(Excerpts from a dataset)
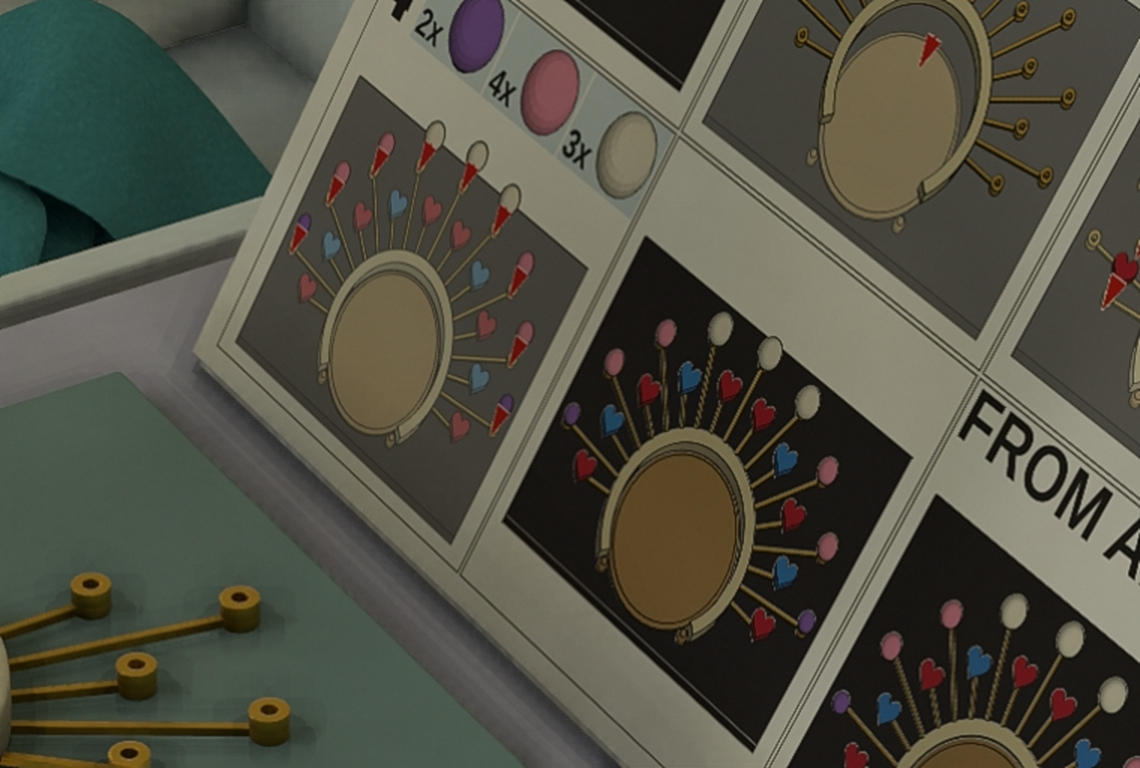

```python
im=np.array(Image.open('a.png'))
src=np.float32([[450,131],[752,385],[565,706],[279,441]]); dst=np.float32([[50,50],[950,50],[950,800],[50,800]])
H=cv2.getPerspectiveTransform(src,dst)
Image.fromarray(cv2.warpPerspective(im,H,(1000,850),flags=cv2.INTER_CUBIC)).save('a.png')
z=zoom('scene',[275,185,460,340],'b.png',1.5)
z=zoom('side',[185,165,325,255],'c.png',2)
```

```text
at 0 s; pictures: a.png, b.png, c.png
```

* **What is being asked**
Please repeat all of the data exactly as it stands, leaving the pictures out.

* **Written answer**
```python
im=np.array(Image.open('a.png'))
src=np.float32([[450,131],[752,385],[565,706],[279,441]]); dst=np.float32([[50,50],[950,50],[950,800],[50,800]])
H=cv2.getPerspectiveTransform(src,dst)
Image.fromarray(cv2.warpPerspective(im,H,(1000,850),flags=cv2.INTER_CUBIC)).save('a.png')
z=zoom('scene',[275,185,460,340],'b.png',1.5)
z=zoom('side',[185,165,325,255],'c.png',2)
```

```text
at 0 s; pictures: a.png, b.png, c.png
```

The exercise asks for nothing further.